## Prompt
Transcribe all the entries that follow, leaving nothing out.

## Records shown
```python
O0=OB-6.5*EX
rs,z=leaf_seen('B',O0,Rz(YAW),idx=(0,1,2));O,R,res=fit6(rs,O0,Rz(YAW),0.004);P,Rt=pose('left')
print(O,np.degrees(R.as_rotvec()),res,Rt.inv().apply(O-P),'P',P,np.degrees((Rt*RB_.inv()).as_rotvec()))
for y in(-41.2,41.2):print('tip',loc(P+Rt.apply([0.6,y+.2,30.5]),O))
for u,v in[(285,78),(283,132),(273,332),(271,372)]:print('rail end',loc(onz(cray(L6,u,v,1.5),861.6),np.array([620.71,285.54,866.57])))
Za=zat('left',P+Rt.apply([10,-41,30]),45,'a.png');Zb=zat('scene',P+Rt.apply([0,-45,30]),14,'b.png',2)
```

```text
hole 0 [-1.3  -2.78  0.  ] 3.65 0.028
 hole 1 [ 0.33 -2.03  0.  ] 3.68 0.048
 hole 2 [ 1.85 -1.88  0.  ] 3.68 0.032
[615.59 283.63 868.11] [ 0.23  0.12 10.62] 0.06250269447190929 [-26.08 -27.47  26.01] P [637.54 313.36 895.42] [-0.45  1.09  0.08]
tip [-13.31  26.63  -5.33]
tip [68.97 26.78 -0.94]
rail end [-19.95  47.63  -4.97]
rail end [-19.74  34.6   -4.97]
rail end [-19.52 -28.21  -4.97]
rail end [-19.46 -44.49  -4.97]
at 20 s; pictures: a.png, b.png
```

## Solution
```python
O0=OB-6.5*EX
rs,z=leaf_seen('B',O0,Rz(YAW),idx=(0,1,2));O,R,res=fit6(rs,O0,Rz(YAW),0.004);P,Rt=pose('left')
print(O,np.degrees(R.as_rotvec()),res,Rt.inv().apply(O-P),'P',P,np.degrees((Rt*RB_.inv()).as_rotvec()))
for y in(-41.2,41.2):print('tip',loc(P+Rt.apply([0.6,y+.2,30.5]),O))
for u,v in[(285,78),(283,132),(273,332),(271,372)]:print('rail end',loc(onz(cray(L6,u,v,1.5),861.6),np.array([620.71,285.54,866.57])))
Za=zat('left',P+Rt.apply([10,-41,30]),45,'a.png');Zb=zat('scene',P+Rt.apply([0,-45,30]),14,'b.png',2)
```

```text
hole 0 [-1.3  -2.78  0.  ] 3.65 0.028
 hole 1 [ 0.33 -2.03  0.  ] 3.68 0.048
 hole 2 [ 1.85 -1.88  0.  ] 3.68 0.032
[615.59 283.63 868.11] [ 0.23  0.12 10.62] 0.06250269447190929 [-26.08 -27.47  26.01] P [637.54 313.36 895.42] [-0.45  1.09  0.08]
tip [-13.31  26.63  -5.33]
tip [68.97 26.78 -0.94]
rail end [-19.95  47.63  -4.97]
rail end [-19.74  34.6   -4.97]
rail end [-19.52 -28.21  -4.97]
rail end [-19.46 -44.49  -4.97]
at 20 s; pictures: a.png, b.png
```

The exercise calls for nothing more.